Польские критики говорили об «антисолдатской», «антисенкевичевской» направленности «Хвалы и славы»; эта важная идейная линия романа наиболее наглядно воплощается именно в образе Валерека. Он как бы пародирует лихих шляхтичей-вояк, идеализированно представленных в знаменитой трилогии Сенкевича «Огнем и мечом», «Потоп», «Пан Володыевский». В условиях Польши XX века люди такого склада представляют злой исторический анахронизм. Эволюция Валерека при всей своей, казалось бы, неожиданности глубоко закономерна. Воинствующий реакционер и антисемит легко находит общий язык с гитлеровскими оккупантами. Национализм, доведенный до крайности, сопровождаемый презрением к трудовому народу собственной страны, оборачивается предательством интересов родины. Валерек должен погибнуть, как гибнет юный гитлеровец Ярогнев из повести «Мельница на Лютыне», — этого требует элементарная человеческая справедливость. Смерть предателя от руки собственного племянника воспринимается как законное возмездие.

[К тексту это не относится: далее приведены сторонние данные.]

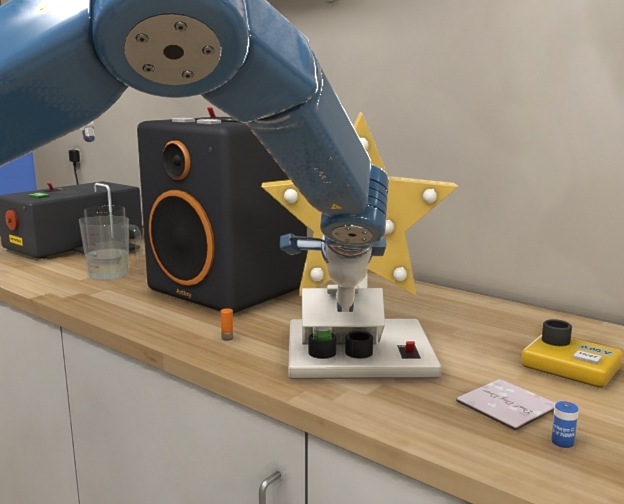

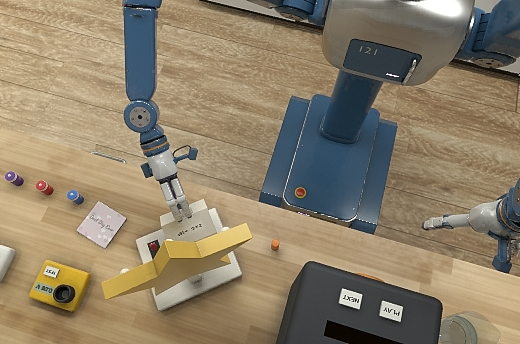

Банкротство фальшивых понятий «хвалы и славы» в их стародворянском, антинародном толковании демонстрирует и Марыся Билинская — умная и холодная светская красавица, тип, несколько родственный Изабелле Лэнцкой, героине знаменитого романа Б. Пруса «Кукла». Критика аристократической верхушки, осуждаемой за паразитизм, социальную бесполезность, оторванность от национальной почвы, — одна из коренных традиций польской реалистической прозы. У Ивашкевича эта критика приобретает новые острые акценты. Не без сарказма обрисована старая княгиня Билинская, родственница Бурбонов и Эстерхази, которая потчует гостей гнилыми яблоками на фарфоре с фамильными гербами. Мертвящим, леденящим духом веет в особняке на Брацкой, который высится как величественно-смехотворный обломок старого Царства Польского в Варшаве 20—30-х годов. Марыся Билинская, принявшая без возражений уродливые нормы аристократически кастового бытия, навязанные ей властной свекровью, живет призрачной, ненастоящей жизнью; во имя богатства и светских условностей она лишает себя счастья и в любви и в материнстве, становится чужой единственному сыну. Закономерен и ее конец — ей предстоит доживать свои дни вдали от родины, в кругу эмиграции.

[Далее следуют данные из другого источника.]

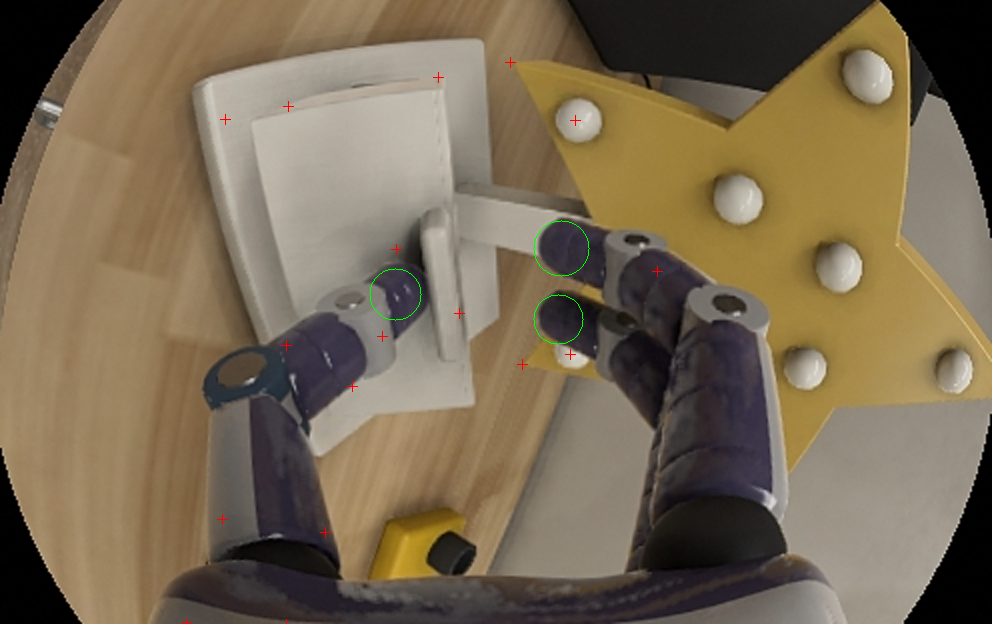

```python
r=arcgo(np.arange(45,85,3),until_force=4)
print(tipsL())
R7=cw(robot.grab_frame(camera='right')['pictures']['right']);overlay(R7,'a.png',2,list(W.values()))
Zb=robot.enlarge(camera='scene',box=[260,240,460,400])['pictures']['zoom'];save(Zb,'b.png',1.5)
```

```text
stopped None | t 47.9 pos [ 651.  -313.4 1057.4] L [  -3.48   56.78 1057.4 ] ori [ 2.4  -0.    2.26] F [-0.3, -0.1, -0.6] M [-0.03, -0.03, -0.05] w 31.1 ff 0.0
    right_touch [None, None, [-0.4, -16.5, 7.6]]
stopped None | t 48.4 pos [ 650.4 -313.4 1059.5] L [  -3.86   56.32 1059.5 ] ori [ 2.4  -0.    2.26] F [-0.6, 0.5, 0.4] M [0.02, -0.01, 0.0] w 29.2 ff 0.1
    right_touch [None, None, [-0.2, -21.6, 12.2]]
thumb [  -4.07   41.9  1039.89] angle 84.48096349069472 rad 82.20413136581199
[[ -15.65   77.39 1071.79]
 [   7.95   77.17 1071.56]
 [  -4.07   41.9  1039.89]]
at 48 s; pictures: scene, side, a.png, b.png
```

Тема ложно понятой чести по-своему варьируется и в образе Казимежа Спыхалы. Сын галицийского железнодорожника, не лишенный способностей, обладающий, казалось бы, ярко выраженным чувством собственного достоинства, тяготится подчиненным положением репетитора в дворянском доме, тянется к самостоятельной, осмысленной деятельности. Он убежден в правильности выбранного пути, когда — еще в годы первой мировой войны — вступает в военную организацию Пилсудского. Предательство, которое он совершает по отношению к искренне любящей его девушке, становится началом его морального падения. Прельщенный чиновничьей карьерой, открывающейся перед ним в буржуазной Польской республике, он старается забыть о своем плебейском происхождении, принимает, хоть и не без внутренней борьбы, двусмысленное положение, которое ему приходится занимать в доме Билинских. Гибель буржуазного польского государства воспринимается им прежде всего как крах собственных жизненных идеалов и мечтаний: «вот ради чего я лез вверх…»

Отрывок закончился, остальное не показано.